JECHIEL RAJCHMAN (HENRYK ROMANOWSKI)

On 12 October 1945, in Łódź, Judge Z. Łukaszkiewicz interviewed the person specified below as a witness, without swearing him in. Having been advised of the criminal liability for making false declarations, the witness testified as follows:


Forename and surname Jechiel Rajchman (Henryk Romanowski)
Age 33
Names of parents Efraim
Place of residence Łódź, Piramowicza Street 8
Occupation director of a factory
Religious affiliation Judaism
Criminal record none

On 10 October 1942 I arrived at Treblinka in a transport of Jews from the Lublin Voivodeship (towns: Lubartów, Ostrów, Łęczna, Parczew and Kamionka). The transport consisted of about 12,000 people, with each wagon containing about 150 people. The wagons had been loaded at the railway station in Lubartów.

After the arrival at the Treblinka railway station, the wagons were moved onto the ramp of the camp in groups. In my group, the men and women were ordered to strip naked and to fold their clothes. Then, a number of naked men was selected to carry the clothes. After the work had been completed (I had also been selected to do it), one of the Germans asked if there was a barber among us. I then volunteered as a barber and was ordered to get dressed again; I was then sent into the area of Camp no. 2 (in which there were gas chambers) in order to shave the naked women.

The shaving took place in a single chamber, the first one, which had been turned into a barber’s shop.

The building housed ten gas chambers, each of them sixty four square meters and about two meters high. The entrance into each chamber led from the corridor; outside, each chamber had a hatch that could be lifted up to remove corpses.
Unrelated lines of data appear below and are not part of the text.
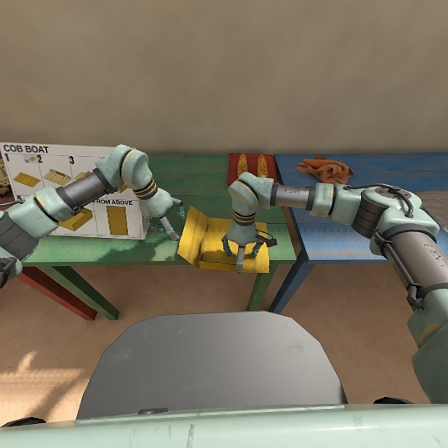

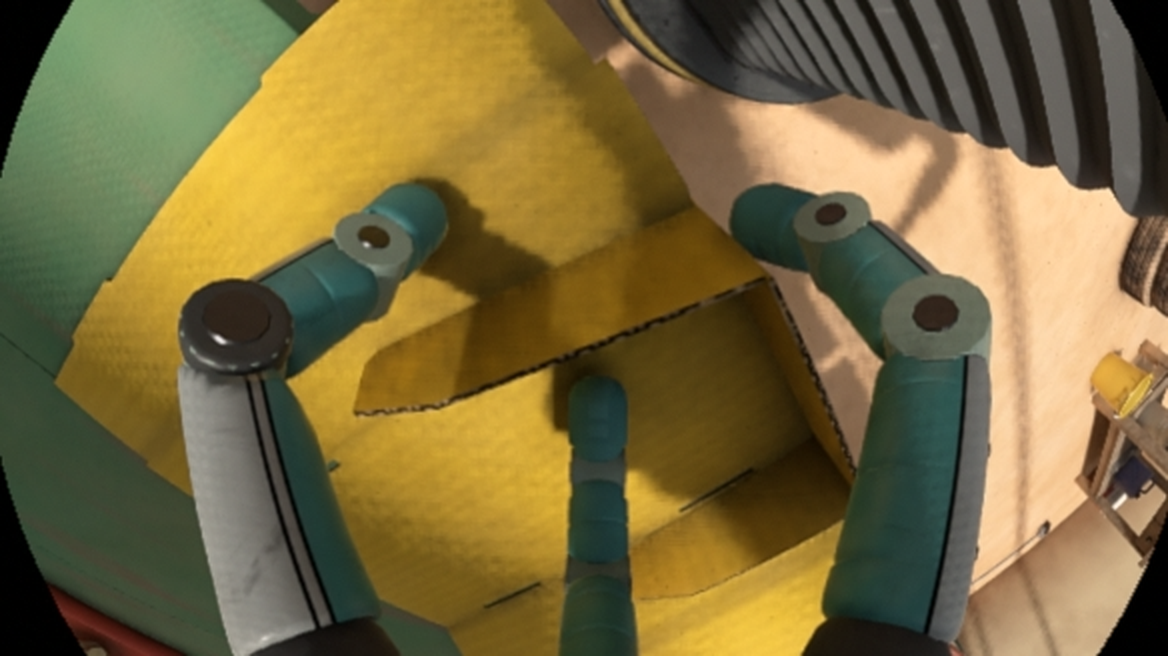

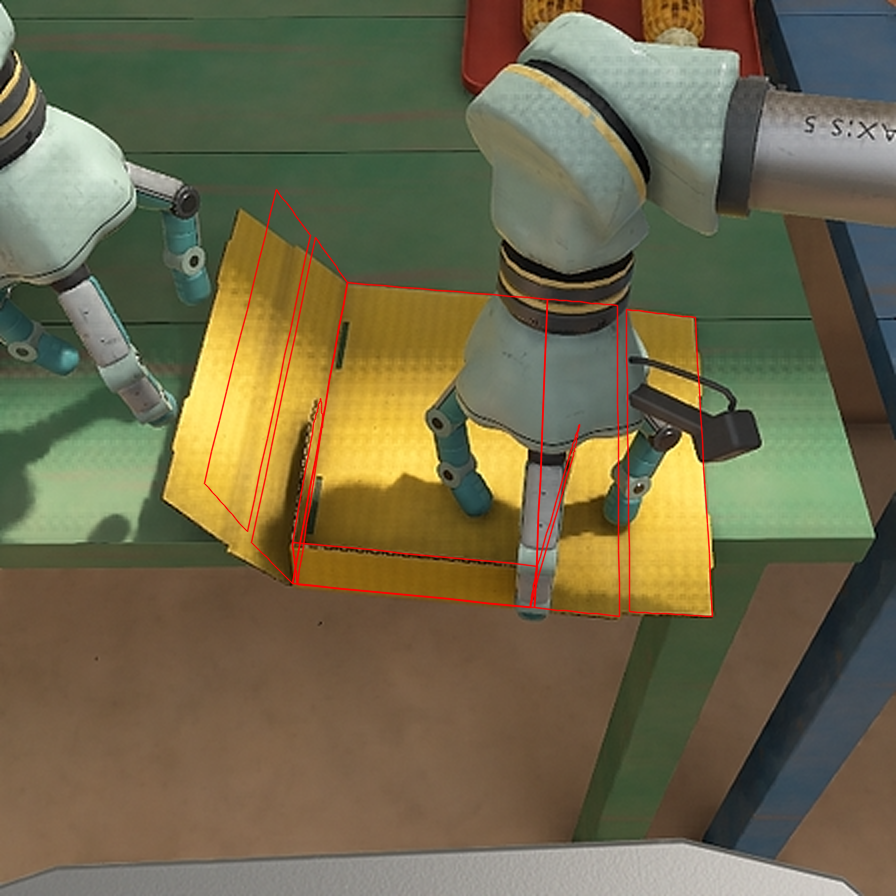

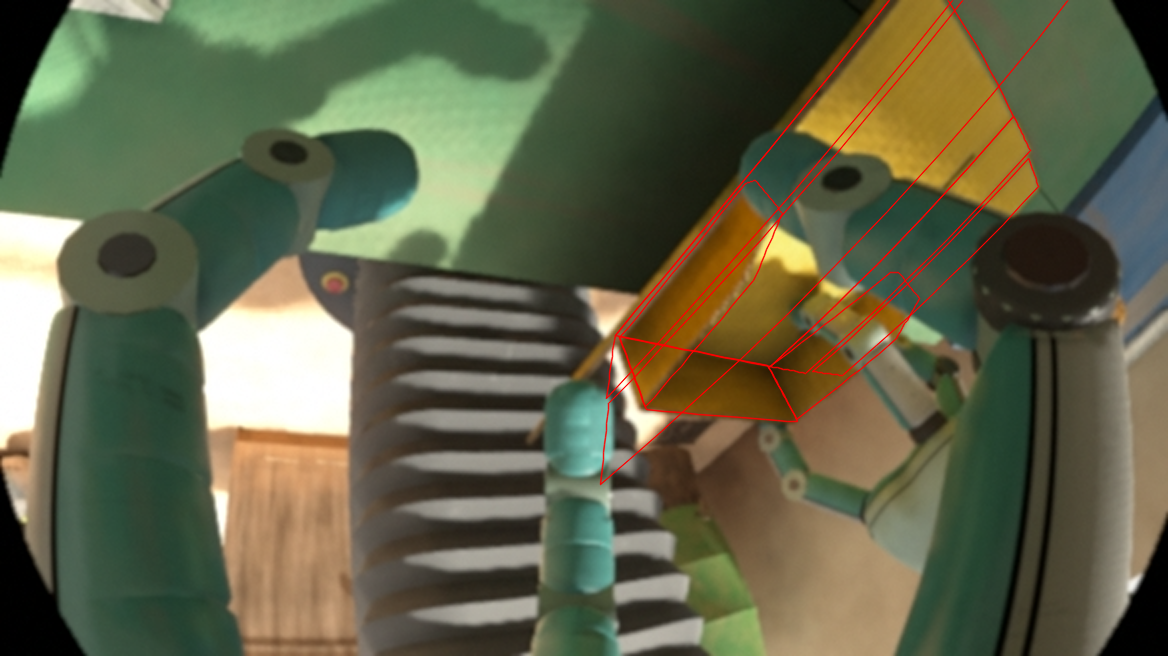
The killing of people consisted of pumping air out and pumping in the gas from the motor. The motor was located in the extension next to the chambers. I can remember that once when the frequency of the transports was lower, the Germans performed an experiment and did not pump the gas in; they only pumped the air out. After 48 hours, when the chamber was opened, there were still people in there showing signs of life.

Next to the building with the ten chambers was another smaller one with three chambers and with a motor too.

About 1,400 people were put into a single chamber in the building that housed ten large chambers. At the times when the extermination process was at its most intensive all 13 chambers were used.

After three days’ work shaving women I was permanently assigned to Camp no. 2, where I worked until the outbreak of the uprising, initially as a corpse carrier, and later I extracted false teeth and gold crowns from the mouths of the corpses.

The cremation of corpses did not start on a large scale until January 1943, when the new head of Camp no. 2 arrived, an SS-man and an expert on the cremation of corpses. Then, they constructed five or six furnaces which consisted of concrete foundations with pieces of iron railway tracks put on them above the surface of the ground. On the top of this grate, about 2,500 corpses [extracted] from the pits by Bagier diggers were put at any one time and it was set on fire from the bottom up. Later, in the spring, the cremation intensified with the furnaces being constantly in operation almost until the outbreak of the uprising.

The pits from which corpses had been extracted were then filled with their ashes mixed with earth to cover up traces. The pits were not filled with ashes up to the top, but were covered with a thick layer of earth. Special attention was paid to not leaving any traces of the extermination on the surface. A special group of laborers was even formed that had to gather bones and cremate them.

I remember that it once happened that in one pit, after the corpses had been removed, there were a lot of human remains and a liquid produced by decomposing corpses. A laborer was then forced to undress and to climb down into the pit. He had to take out all the remains until there was nothing left.

From my arrival at the camp until about 25 December 1942, there were about 10,000 people sent to the camp for extermination daily and sometimes up to 18,000. After New Year’s Day, the frequency of transports decreased. I suppose that during that time, until the middle of May 1943, the frequency was about three transports a week. The last transport came in the middle of May 1943, from the Warsaw Ghetto.

There were about 300 Jewish laborers working constantly in Camp no. 2. They were treated cruelly and killed every day; at least 20 people out of those who were ill or weak were shot to death at the pits every day, and their number was constantly replenished with new ones from fresh transports.

As for the names of the German SS-men, I remember the surname Matias, an SS- Unterscharführer, who was the first commandant in this part of the camp. He was succeeded by the SS-Scharführer Karol Spezinger; I also remember the SS- Unterscharführer Lofl. There were also Ukrainians in the camp, who mistreated the laborers and the victims selected for extermination to the same degree as the Germans did.

During my whole stay in the camp I was a member of an underground organization, which staged a successful uprising on 2 August 1943. I took part in this uprising and I freed myself from the camp.

The witness interview report was read out to the witness and he confirmed it by signing it on each page.